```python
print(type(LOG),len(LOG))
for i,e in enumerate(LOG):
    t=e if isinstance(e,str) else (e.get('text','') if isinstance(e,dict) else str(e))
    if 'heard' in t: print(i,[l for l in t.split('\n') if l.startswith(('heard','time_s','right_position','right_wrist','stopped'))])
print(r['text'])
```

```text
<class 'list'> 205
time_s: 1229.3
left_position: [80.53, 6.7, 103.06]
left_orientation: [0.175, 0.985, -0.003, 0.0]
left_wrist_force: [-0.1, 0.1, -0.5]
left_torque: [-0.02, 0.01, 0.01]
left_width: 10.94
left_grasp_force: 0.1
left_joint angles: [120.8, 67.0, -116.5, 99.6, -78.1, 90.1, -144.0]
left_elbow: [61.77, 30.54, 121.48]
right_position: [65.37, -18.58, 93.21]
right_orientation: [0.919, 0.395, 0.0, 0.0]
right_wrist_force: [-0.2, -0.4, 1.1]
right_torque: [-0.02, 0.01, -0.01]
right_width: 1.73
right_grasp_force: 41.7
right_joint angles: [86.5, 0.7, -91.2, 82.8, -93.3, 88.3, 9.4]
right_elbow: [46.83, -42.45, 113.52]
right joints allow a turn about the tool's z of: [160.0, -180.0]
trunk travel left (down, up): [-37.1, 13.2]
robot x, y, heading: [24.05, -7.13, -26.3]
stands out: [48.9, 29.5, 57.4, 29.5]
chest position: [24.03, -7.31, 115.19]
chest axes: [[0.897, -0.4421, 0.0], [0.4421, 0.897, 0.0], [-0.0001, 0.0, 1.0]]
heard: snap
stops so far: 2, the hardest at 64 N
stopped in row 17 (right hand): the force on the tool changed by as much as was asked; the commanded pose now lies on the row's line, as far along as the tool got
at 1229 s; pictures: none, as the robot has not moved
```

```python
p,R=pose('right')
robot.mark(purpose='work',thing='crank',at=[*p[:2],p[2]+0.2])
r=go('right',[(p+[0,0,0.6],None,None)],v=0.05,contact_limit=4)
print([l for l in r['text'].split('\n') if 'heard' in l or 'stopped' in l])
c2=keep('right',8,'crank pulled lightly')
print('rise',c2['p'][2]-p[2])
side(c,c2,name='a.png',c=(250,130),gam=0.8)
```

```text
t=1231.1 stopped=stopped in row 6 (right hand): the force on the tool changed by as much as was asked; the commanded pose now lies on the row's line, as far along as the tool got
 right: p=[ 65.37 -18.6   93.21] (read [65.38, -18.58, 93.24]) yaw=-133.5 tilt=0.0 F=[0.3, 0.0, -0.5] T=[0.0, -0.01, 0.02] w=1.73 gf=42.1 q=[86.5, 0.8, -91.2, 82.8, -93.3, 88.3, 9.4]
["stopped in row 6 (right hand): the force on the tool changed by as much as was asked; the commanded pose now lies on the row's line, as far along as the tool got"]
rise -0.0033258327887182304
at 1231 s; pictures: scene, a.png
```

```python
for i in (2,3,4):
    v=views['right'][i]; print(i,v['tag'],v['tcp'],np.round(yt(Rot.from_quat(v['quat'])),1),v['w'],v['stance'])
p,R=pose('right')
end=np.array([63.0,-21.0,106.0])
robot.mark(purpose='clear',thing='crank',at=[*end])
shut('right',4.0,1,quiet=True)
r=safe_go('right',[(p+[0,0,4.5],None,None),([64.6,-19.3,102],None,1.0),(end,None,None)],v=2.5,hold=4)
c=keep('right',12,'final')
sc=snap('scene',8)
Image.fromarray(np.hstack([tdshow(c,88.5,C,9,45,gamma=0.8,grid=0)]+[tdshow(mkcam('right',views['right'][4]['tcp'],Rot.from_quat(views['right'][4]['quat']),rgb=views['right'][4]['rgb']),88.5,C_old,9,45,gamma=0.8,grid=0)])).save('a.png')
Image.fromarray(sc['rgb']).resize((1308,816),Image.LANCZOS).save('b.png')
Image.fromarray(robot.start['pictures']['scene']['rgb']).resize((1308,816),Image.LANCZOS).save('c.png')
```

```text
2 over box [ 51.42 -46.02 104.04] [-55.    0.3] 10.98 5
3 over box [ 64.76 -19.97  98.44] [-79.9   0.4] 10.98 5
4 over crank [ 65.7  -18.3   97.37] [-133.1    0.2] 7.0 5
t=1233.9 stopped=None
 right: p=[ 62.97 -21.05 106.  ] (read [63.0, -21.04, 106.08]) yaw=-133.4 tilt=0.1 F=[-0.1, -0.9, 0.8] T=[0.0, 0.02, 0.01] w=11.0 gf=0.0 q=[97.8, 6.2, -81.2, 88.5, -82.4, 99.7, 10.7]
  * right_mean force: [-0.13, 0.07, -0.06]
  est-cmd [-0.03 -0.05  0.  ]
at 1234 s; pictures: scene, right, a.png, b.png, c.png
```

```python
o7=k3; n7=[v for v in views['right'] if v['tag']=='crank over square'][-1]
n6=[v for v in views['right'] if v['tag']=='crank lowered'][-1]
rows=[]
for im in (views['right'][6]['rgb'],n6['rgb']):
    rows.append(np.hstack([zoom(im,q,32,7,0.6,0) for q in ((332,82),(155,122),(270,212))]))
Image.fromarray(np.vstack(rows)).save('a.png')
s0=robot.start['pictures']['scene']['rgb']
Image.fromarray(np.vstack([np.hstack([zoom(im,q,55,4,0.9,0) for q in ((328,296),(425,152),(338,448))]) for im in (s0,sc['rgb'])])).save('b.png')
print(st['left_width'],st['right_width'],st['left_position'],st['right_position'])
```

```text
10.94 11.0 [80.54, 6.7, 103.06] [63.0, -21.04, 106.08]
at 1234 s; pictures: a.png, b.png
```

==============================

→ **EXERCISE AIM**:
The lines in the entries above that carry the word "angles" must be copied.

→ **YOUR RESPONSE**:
left_joint angles: [120.8, 67.0, -116.5, 99.6, -78.1, 90.1, -144.0]
right_joint angles: [86.5, 0.7, -91.2, 82.8, -93.3, 88.3, 9.4]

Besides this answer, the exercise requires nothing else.